The story immediately brings this to my mind. Perhaps I read too deeply, and am guilty of externalization. Nevertheless, stories of conformity always give me the willies.
One method (or trick, if you prefer) a writer can use in creating an essay is to have a keyword in mind but not mention it or any synonyms. You did get the keyword or theme of this post: conformity.
If you think you were reading too deeply into the book – well, I don’t think so. Especially when you read that the Mayor though Tootle looked “silly.” Ridicule and the threat of embarrassment make great control tools.
Most likely the author, Gertrude Crampton, was consciously writing a book about doing the best job and following the rules, good advice in general for kids. But subconsciously, the theme of conformity for its own sake was there. After all, when Tootle went off the tracks, he didn’t harm anyone or anything. If he ended up killing butterflies or flowers, then the consequences of not following the rules would be different.
Man, I think I’m the one getting too deep into this stupid book…
Ray
I suspect the version that Georgie boy read was different. In that one two characters who looked like Dick Cheney and Karl Rove explained why it was OK only for Tootle - and no other engine - to jump off the track, even if he ended up killing many flowers and butterflies.
X. Dell:
You wrote:
I mean, ups don't seem to pay a lot of attention to what we say explicitly and implicitly when we talk to each other.

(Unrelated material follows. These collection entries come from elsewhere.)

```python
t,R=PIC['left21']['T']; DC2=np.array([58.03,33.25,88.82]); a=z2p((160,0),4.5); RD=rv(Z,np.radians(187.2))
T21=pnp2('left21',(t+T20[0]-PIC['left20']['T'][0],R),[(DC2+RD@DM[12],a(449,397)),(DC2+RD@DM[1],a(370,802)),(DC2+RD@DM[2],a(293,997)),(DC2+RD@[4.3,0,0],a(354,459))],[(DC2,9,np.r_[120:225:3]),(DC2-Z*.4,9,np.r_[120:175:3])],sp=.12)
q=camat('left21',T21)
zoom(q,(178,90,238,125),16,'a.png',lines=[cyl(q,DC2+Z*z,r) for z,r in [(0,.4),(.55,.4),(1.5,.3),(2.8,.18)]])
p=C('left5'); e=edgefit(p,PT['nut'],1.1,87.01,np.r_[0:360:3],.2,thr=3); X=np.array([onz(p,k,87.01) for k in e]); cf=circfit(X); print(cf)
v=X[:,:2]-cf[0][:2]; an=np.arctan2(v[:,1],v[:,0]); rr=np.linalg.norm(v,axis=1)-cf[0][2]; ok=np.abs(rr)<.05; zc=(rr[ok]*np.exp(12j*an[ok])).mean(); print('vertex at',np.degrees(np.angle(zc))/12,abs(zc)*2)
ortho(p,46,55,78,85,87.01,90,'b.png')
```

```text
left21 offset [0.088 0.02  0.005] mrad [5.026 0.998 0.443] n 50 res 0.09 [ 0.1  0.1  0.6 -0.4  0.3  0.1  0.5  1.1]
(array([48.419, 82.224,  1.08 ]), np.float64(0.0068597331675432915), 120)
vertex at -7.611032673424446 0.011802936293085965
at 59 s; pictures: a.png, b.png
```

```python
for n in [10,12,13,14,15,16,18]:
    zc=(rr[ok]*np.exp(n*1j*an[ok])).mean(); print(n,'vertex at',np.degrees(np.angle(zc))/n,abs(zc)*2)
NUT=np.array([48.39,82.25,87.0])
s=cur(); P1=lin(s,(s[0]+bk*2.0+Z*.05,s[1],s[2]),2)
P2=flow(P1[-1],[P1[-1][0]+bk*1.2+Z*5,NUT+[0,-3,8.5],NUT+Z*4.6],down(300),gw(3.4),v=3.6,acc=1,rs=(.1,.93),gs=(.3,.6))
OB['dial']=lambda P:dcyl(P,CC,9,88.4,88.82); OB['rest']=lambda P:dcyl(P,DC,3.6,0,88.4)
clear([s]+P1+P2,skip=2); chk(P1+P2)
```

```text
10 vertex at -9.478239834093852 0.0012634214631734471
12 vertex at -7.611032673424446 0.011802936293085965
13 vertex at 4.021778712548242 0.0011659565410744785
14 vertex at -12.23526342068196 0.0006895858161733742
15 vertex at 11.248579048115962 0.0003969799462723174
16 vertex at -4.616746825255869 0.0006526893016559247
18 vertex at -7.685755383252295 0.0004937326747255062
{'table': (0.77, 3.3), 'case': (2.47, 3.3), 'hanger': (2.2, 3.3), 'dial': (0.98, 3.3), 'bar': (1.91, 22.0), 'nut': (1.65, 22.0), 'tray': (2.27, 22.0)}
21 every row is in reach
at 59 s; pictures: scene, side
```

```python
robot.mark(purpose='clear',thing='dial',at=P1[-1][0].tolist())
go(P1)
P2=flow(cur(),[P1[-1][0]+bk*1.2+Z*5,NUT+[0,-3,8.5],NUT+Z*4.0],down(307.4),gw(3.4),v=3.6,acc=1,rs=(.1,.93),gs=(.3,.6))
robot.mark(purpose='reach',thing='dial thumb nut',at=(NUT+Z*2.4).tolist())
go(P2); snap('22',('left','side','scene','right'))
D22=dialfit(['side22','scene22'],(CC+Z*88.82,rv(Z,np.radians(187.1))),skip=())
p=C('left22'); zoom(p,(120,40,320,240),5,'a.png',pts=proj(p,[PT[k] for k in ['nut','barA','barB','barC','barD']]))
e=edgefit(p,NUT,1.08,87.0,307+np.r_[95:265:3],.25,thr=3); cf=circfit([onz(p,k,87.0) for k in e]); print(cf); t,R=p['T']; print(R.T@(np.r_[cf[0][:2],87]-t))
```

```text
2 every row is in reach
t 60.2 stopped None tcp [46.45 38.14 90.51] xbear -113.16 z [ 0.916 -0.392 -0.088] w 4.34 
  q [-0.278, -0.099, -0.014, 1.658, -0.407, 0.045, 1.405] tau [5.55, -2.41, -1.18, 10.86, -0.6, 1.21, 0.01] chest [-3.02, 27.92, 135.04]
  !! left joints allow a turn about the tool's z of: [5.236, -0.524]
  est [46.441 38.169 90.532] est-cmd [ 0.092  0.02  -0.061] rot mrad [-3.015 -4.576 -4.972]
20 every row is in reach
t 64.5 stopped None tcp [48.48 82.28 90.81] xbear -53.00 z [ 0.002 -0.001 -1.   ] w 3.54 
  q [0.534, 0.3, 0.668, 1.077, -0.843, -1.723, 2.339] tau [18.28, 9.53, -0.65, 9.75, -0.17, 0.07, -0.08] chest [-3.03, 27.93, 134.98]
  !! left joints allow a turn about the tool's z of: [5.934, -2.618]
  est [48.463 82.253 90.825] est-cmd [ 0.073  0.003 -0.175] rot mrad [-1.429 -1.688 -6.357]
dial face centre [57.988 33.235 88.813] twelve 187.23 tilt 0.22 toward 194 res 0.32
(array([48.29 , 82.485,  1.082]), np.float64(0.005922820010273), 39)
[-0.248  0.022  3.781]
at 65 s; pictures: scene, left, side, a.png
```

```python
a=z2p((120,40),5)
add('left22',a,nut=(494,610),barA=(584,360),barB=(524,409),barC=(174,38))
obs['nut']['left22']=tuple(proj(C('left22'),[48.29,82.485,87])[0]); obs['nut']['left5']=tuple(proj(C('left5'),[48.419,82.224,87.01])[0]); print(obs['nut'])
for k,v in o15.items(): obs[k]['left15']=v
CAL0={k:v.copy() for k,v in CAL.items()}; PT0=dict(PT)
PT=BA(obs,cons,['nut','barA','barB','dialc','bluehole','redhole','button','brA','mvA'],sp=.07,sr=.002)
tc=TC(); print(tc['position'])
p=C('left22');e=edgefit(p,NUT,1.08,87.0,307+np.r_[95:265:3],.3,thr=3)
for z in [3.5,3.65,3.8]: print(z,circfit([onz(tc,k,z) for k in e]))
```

Maybe I'm misreading your statement, but it sounds like you consider both of us as not "ups" - grown-ups. Well, guilty as charged, at least on my end when it comes to a child's sense of independence.
Ray
However, as a more hairy, somewhat fully-grown man-boy, the only moral I now discern from the Little Golden Book of Tootle is that of the destruction of individuality through conformity and industrialization. The heavy hand of government ordinance is ever-present in Tootle... See More’s mind when his thoughts stray from his long labor. He thinks longingly of playing in open buttercup fields, and dancing with butterflies, but the rigor of his duties becomes increasingly consuming.
Tootle’s personal development and freedoms are continually abolished under the guise of scholastic pursuits and career advancement. He is constantly manipulating by his appointed engineer (who overtly extols him whenever “progress” is made), and subject to wily schemes that are designed to extricate him from the perils of personal choice.
The climatic scene is particularly disparaging, as the entire town wantonly conspires to bar Tootle's passage through his beloved buttercup field with a red flag at every turn. As our protagonist is trapped in a field of flying red flags, crushed and weeping, the Communist message becomes abundant. We at long last are finally left alone to succumb to the quasi-nationalistic machinations of our day; the very essence and spirit of life we began with are smited out beneath the taxing iron sky. The horror of exemption from even a holistic existence is made null, no promise for the flesh that toils now a cog gravely.
I pine no longer for this green earth… the revolution begins at sunrise!